In the middle distance, a great blue gorge passed transversely across the two ranges and the region between. This, as I rightly conjectured, was the bed of the Sihoon. Our road led downward through groves of fragrant cedars, and we travelled thus for two hours before reaching the river. Taking a northward course up his banks, we reached the second of the Pylæ Ciliciæ before sunset. It is on a grander scale than the first gate, though not so startling and violent in its features. The bare walls on either side fall sheer to the water, and the road, crossing the Sihoon by a lofty bridge of a single arch, is cut along the face of the rock. Near the bridge a subterranean stream, almost as large as the river, bursts forth from the solid heart of the mountain. On either side gigantic masses of rock, with here and there a pine to adorn their sterility, tower to the height of 6,000 feet, in some places almost perpendicular from summit to base. They are worn and broken into all fantastic forms. There are pyramids, towers, bastions, minarets, and long, sharp spires, splintered and jagged as the turrets of an iceberg. I have seen higher mountains, but I have never seen any which looked so high as these. We camped on a narrow plot of ground, in the very heart of the tremendous gorge. A soldier, passing along at dusk, told us that a merchant and his servant were murdered in the same place last winter, and advised us to keep watch. But we slept safely all night, while the stars sparkled over the chasm, and slips of misty cloud hung low on the thousand pinnacles of rock.

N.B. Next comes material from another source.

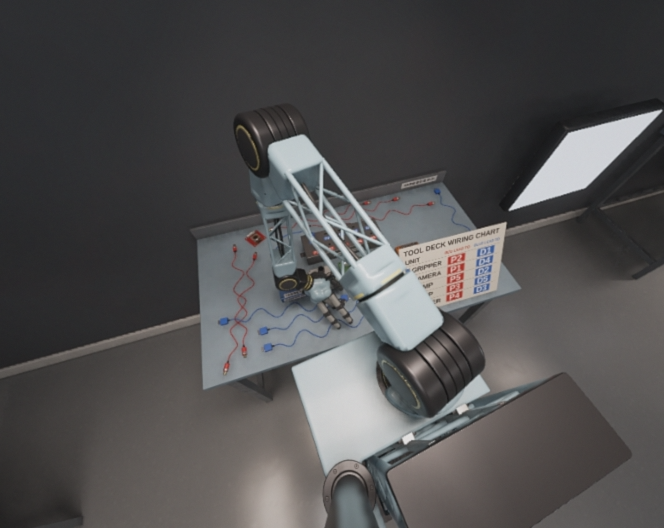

When I awoke, the gorge lay in deep shadow; but high up on the western mountain, above the enormous black pyramids that arose from the river, the topmost pinnacles of rock sparkled like molten silver, in the full gush of sunrise. The great mountain, blocking up the gorge behind us, was bathed almost to its foot in the rays, and, seen through such a dark vista, was glorified beyond all other mountains of Earth. The air was piercingly cold and keen, and I could scarcely bear the water of the Sihoon on my sun-inflamed face. There was a little spring not far off, from which we obtained sufficient water to drink, the river being too muddy. The spring was but a thread oozing from the soil; but the Hadji collected it in handfuls, which he emptied into his water-skin, and then brought to us.